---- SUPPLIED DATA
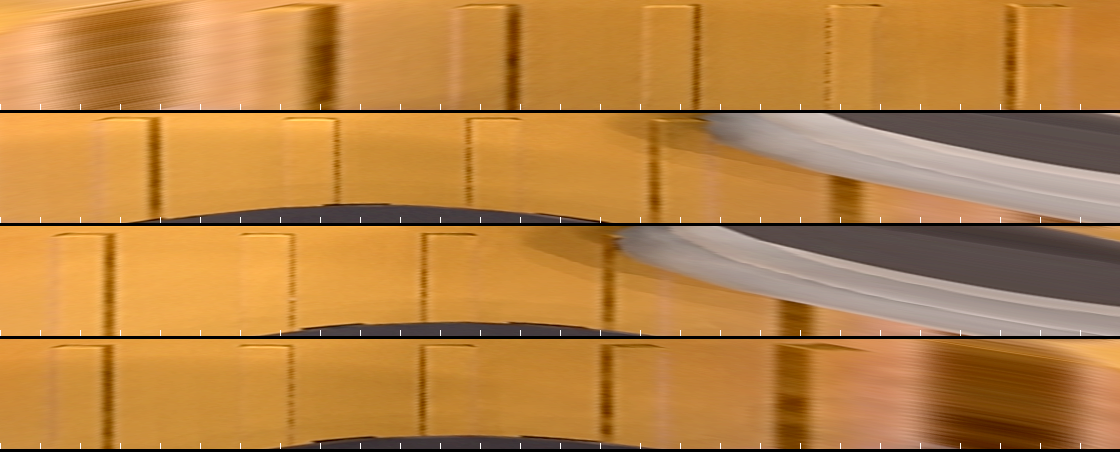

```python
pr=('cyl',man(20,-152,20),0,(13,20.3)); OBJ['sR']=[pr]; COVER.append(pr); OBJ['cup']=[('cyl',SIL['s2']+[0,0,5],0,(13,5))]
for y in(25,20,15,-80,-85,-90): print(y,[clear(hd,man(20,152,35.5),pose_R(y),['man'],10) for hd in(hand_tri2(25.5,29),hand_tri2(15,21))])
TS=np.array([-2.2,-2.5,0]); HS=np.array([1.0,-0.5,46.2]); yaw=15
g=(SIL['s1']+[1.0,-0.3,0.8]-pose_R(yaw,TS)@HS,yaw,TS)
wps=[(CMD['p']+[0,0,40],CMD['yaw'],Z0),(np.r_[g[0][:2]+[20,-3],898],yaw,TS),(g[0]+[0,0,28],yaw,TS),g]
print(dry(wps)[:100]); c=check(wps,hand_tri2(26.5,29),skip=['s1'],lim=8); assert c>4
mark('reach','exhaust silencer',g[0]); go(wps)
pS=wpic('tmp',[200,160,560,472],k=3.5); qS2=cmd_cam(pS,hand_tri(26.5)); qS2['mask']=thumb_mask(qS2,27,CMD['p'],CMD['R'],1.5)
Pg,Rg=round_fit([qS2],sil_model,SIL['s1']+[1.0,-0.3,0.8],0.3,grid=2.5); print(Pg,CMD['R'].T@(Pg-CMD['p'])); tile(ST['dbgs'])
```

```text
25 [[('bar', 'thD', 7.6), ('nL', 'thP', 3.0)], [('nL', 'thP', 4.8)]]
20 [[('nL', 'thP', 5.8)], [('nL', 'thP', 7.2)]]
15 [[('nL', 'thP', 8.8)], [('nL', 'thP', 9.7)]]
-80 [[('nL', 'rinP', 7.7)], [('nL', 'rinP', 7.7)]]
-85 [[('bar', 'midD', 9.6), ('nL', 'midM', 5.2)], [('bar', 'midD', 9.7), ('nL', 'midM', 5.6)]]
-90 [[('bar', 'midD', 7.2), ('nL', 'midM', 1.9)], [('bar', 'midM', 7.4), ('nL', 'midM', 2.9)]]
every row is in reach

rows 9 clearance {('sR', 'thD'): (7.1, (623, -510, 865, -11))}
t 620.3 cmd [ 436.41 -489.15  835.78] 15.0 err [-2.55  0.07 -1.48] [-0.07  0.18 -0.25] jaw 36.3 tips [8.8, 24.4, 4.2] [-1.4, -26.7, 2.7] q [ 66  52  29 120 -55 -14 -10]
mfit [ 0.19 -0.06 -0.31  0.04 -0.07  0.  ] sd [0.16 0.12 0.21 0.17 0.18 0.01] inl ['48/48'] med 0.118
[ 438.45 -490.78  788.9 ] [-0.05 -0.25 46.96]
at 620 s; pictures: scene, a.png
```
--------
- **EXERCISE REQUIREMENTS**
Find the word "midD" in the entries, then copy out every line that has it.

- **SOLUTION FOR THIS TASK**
-85 [[('bar', 'midD', 9.6), ('nL', 'midM', 5.2)], [('bar', 'midD', 9.7), ('nL', 'midM', 5.6)]]
-90 [[('bar', 'midD', 7.2), ('nL', 'midM', 1.9)], [('bar', 'midM', 7.4), ('nL', 'midM', 2.9)]]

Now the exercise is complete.